Background Information

The structure of British local government is not simple. Not only are there various types of elected council, but within each type or category there may be a variety of different titles (City, County, Borough, etc).

British local government today has different forms, some areas with be single tier and consist of one unitary authority, whilst others will have several tiers, which may consist of County Council, District Council and Parish Council.

As the structure of Local Government affects who offers the different services in each area, it is important for students to understand how local Government is set up in the area where they live/go to school.

Local government has a number of functions:

Local Government has a political/representative role and it also has an administrative role.

It is important for local people to be aware of the administrative role of their local government, so that they know what they can expect and where to go if they have a problem.

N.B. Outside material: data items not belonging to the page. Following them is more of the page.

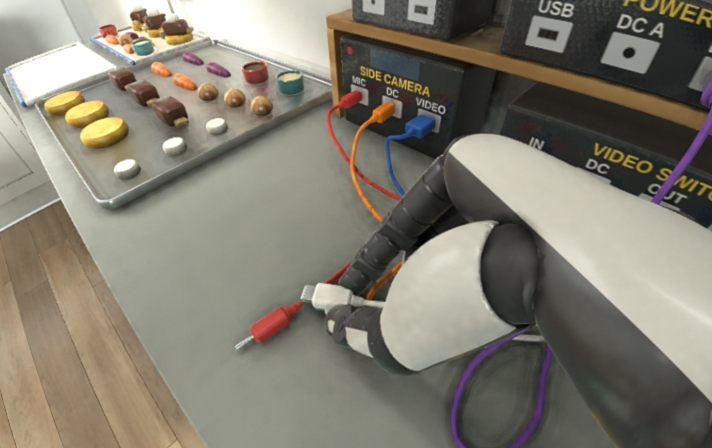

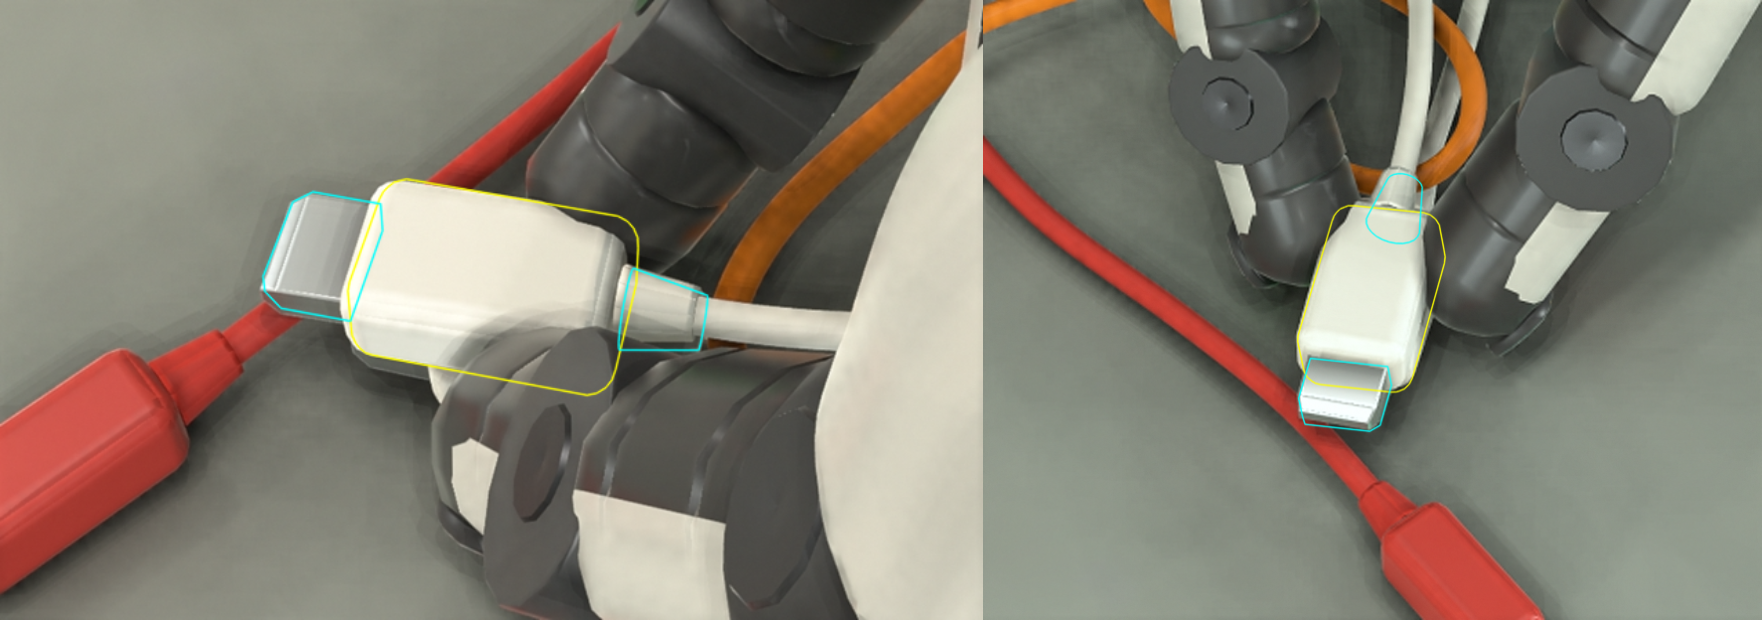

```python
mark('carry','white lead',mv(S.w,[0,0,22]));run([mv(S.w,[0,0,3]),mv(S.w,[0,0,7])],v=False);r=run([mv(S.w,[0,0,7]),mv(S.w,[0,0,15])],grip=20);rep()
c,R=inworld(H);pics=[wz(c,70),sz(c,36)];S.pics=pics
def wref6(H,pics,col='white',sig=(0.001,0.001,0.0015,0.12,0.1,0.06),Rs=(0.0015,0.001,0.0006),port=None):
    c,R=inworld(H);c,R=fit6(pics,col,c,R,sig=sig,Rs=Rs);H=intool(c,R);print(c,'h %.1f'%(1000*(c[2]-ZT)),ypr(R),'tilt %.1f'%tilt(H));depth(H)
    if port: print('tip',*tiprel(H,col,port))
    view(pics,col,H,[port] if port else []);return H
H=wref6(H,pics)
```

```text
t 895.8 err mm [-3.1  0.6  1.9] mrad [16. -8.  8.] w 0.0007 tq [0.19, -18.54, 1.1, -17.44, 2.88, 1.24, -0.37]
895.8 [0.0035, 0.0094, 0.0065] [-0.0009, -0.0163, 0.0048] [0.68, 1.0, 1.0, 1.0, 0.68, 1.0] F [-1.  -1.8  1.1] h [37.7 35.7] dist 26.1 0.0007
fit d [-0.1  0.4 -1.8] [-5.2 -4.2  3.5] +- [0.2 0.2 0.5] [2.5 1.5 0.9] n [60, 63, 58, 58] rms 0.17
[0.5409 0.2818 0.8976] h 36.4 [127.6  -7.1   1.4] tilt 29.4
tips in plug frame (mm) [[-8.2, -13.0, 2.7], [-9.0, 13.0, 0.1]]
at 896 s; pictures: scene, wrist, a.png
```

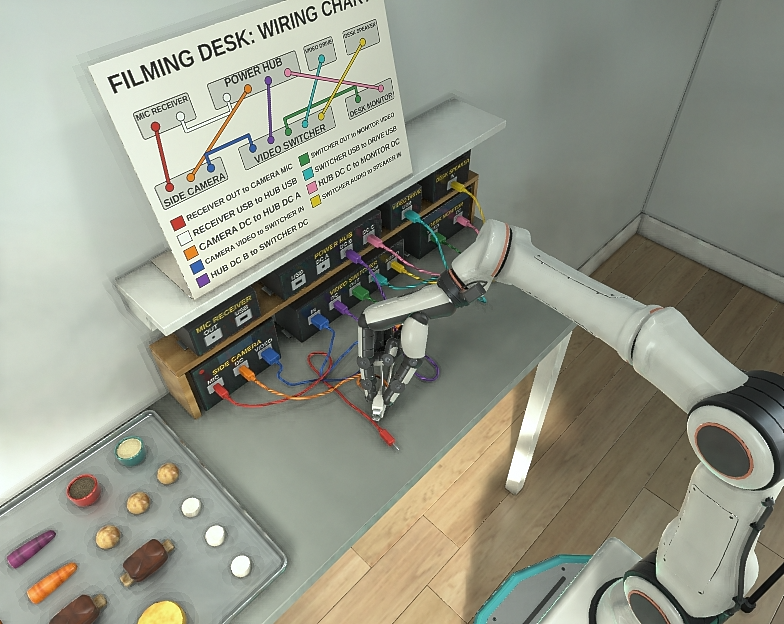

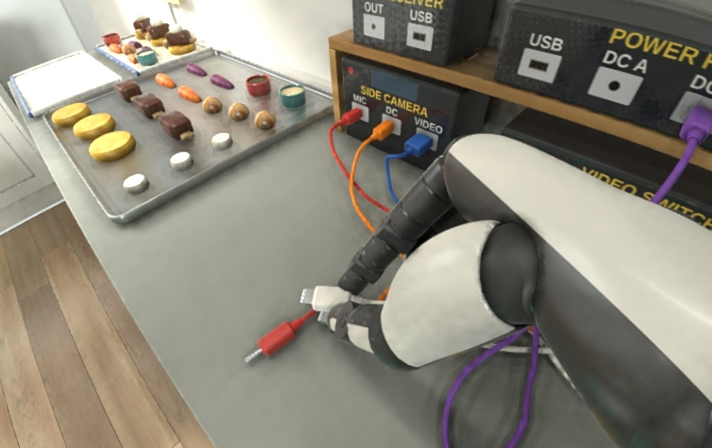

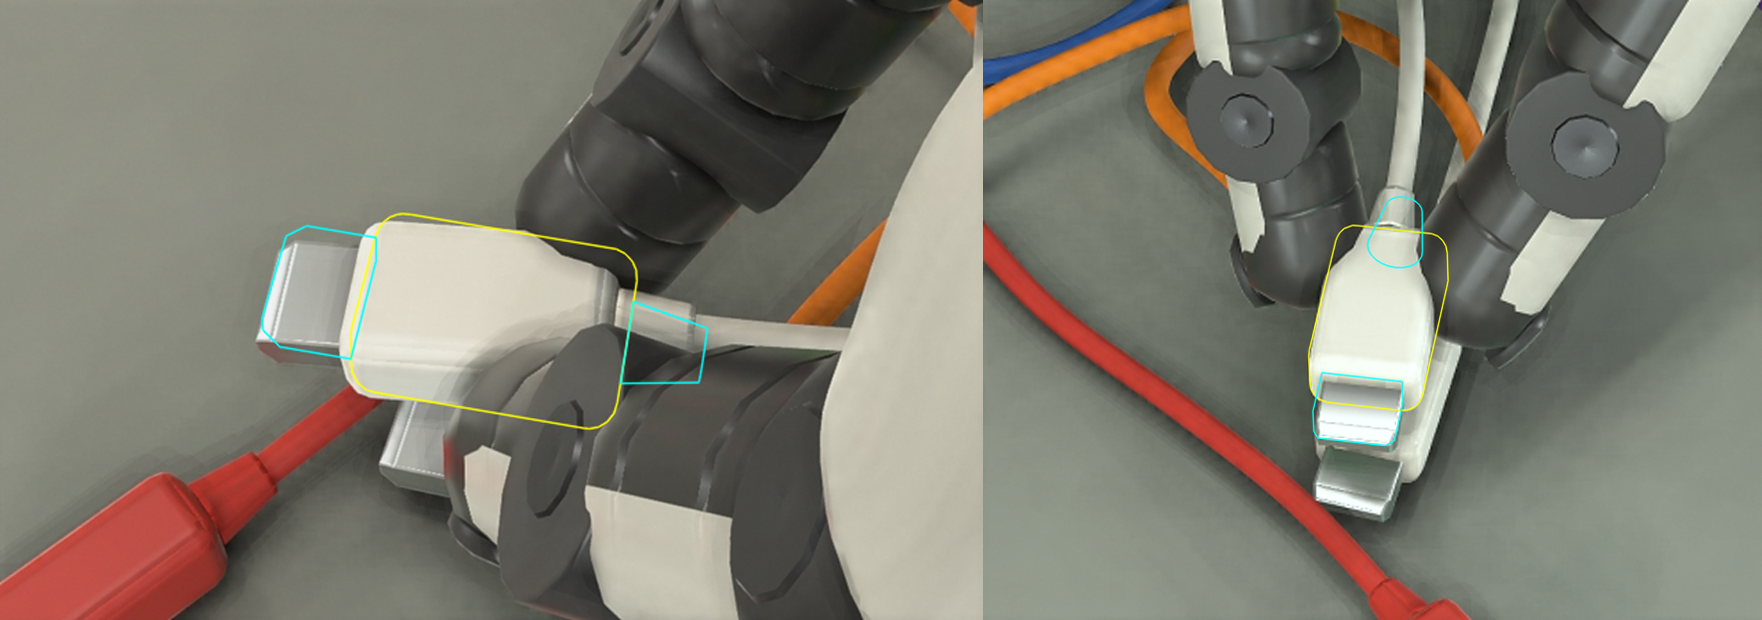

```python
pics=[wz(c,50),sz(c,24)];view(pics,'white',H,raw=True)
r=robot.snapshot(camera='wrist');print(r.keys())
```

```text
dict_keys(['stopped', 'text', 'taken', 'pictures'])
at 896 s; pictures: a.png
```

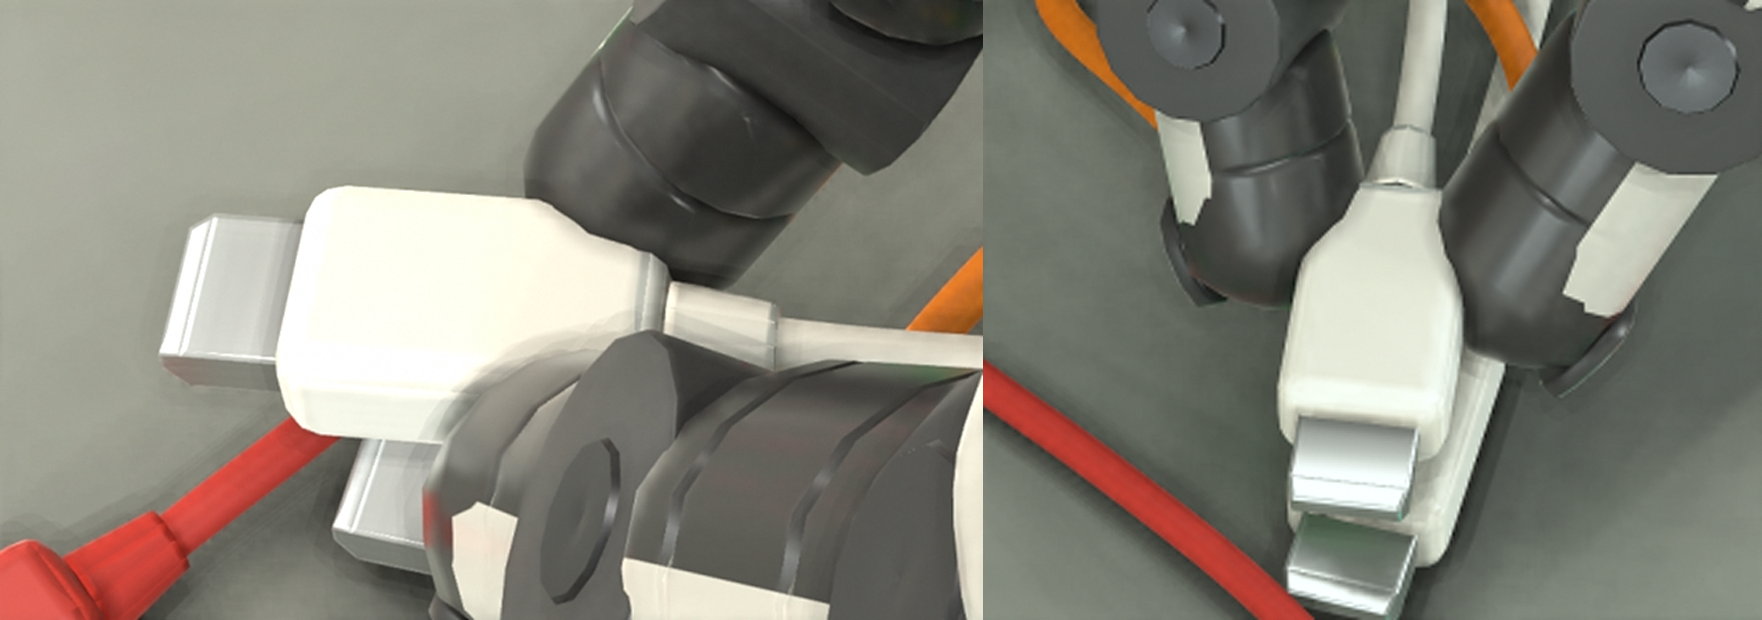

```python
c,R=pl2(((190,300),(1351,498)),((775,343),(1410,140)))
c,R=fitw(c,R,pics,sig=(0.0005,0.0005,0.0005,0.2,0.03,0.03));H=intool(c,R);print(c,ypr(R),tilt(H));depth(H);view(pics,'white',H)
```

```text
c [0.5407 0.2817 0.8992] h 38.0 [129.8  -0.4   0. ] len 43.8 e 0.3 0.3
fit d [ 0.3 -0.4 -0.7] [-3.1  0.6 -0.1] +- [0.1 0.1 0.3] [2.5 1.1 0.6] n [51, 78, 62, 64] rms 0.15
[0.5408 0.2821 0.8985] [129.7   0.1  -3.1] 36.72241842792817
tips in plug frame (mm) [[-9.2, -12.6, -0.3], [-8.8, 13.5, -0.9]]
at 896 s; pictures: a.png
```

Below is a list of services carried out by Local Authorities. It is important that students consider this list in relation to their own area. There is a student task at the end of this section, which asks pupils to go away and find out who deals with which service in their local area.

1) Personal Services

These are services that seek to enhance personal welfare.


The local authority has a basic responsibility that is laid down in the Education Act 1944 & 1996. They must provide free-of-charge primary and secondary education for nearly 10 million children in Britain. They must provide staff, enforce regular school attendance and provide transport and maintenance, etc.

The National Curriculum was introduced by the Education Reform Act 1988 together with universal assessment and testing at the ages of 7, 11, 14 and 16.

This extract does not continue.